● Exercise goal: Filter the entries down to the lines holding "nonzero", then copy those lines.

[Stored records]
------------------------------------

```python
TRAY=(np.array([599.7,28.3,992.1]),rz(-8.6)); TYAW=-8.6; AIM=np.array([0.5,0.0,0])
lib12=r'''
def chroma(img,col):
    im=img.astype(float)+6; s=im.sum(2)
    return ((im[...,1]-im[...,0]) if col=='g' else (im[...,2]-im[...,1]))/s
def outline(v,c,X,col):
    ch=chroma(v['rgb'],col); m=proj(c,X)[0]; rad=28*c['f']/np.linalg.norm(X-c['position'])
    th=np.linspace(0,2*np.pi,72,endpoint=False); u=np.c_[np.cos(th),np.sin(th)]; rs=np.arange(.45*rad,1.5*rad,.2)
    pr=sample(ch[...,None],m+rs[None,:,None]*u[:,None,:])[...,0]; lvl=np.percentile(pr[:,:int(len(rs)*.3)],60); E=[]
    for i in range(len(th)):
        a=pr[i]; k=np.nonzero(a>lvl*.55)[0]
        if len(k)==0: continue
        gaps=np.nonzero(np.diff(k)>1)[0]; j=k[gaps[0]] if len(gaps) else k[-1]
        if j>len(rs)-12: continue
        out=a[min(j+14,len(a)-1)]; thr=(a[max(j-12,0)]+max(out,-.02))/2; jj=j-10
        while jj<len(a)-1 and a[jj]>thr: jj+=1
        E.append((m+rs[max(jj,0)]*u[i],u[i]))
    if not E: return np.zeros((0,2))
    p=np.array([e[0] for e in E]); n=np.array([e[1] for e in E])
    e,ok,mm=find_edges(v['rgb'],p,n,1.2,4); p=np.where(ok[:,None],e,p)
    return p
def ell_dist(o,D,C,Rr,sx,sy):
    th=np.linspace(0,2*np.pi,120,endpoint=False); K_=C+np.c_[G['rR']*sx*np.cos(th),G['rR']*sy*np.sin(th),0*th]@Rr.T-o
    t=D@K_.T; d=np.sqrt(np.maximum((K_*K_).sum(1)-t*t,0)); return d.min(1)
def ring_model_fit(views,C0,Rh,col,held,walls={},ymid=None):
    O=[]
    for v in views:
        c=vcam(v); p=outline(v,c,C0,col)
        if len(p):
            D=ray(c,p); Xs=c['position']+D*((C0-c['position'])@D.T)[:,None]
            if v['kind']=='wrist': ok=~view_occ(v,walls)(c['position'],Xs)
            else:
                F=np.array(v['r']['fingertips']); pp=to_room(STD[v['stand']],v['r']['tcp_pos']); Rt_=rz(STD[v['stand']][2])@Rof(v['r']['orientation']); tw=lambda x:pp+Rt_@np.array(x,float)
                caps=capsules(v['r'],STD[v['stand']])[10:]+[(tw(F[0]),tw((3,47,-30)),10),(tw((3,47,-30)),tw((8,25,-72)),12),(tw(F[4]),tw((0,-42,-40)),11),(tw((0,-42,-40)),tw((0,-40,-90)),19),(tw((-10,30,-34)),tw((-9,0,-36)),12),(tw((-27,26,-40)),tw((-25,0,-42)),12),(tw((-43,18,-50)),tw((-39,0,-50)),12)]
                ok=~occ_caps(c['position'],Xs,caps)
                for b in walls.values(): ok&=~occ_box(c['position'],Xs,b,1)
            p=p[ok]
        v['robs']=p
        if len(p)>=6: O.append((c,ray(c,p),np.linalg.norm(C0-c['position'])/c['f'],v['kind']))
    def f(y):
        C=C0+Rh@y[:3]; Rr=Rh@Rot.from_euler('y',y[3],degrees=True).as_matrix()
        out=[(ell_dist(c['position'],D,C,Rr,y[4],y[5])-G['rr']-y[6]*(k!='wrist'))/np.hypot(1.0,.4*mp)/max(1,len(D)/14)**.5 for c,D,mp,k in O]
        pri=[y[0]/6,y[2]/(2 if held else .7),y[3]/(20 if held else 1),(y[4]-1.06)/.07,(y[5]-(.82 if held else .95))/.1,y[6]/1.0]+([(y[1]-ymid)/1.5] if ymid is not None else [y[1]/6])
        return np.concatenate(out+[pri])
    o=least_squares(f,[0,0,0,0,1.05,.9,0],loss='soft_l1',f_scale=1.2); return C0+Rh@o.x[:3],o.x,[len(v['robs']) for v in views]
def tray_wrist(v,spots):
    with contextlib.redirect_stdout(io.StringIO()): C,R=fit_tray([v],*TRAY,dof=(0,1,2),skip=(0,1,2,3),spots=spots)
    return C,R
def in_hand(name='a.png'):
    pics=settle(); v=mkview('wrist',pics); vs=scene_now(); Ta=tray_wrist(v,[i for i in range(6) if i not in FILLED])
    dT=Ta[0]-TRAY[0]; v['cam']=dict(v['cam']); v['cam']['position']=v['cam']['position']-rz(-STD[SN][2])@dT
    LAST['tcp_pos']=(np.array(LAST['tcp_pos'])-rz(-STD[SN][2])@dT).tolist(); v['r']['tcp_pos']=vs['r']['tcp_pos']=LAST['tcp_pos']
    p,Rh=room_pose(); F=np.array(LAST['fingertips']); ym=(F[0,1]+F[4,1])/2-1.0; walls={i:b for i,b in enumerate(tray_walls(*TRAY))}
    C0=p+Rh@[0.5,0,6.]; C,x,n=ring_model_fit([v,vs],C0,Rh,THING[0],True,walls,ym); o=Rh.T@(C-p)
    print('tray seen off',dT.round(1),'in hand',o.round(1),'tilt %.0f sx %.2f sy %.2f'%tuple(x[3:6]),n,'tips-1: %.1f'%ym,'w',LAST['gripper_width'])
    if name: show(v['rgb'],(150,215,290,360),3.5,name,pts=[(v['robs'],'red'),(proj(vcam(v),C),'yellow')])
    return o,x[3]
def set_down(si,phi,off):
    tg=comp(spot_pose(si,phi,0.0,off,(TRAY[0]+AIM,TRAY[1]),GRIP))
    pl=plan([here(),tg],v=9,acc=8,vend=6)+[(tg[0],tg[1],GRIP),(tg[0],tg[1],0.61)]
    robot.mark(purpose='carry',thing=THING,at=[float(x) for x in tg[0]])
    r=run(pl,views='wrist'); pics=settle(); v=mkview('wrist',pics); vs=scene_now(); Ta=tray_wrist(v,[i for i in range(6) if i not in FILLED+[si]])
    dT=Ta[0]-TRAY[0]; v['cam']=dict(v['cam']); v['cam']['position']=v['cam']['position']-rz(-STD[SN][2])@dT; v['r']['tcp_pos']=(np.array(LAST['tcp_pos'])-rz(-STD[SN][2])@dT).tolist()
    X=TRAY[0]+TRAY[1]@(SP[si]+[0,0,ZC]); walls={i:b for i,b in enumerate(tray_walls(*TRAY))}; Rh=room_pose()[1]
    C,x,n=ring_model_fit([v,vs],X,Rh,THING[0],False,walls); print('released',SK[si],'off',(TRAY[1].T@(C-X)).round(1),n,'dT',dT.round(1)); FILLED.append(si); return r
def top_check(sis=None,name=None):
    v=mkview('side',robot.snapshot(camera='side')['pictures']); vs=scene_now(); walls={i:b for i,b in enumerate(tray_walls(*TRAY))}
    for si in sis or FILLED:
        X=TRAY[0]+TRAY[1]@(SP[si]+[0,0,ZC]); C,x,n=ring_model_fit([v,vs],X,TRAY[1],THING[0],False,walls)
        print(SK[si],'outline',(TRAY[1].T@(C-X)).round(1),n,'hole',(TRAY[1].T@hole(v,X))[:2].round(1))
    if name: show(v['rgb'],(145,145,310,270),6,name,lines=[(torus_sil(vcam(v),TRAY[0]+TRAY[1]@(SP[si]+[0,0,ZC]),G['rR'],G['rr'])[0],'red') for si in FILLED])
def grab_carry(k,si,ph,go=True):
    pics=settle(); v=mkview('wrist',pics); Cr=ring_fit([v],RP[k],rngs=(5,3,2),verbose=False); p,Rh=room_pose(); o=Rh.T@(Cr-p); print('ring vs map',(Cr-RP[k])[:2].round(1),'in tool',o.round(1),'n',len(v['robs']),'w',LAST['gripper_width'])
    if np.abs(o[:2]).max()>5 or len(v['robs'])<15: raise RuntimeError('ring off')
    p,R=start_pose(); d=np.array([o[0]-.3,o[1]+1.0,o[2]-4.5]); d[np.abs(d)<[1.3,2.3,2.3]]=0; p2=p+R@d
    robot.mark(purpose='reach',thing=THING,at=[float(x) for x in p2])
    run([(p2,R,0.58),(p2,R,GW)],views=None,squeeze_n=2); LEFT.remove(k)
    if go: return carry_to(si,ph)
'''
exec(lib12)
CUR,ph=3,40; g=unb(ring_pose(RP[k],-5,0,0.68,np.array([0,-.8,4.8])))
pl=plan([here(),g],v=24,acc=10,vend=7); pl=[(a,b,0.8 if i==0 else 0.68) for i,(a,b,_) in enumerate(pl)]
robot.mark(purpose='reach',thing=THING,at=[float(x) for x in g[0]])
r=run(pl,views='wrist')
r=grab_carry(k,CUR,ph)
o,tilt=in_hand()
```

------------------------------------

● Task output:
        a=pr[i]; k=np.nonzero(a>lvl*.55)[0]
        gaps=np.nonzero(np.diff(k)>1)[0]; j=k[gaps[0]] if len(gaps) else k[-1]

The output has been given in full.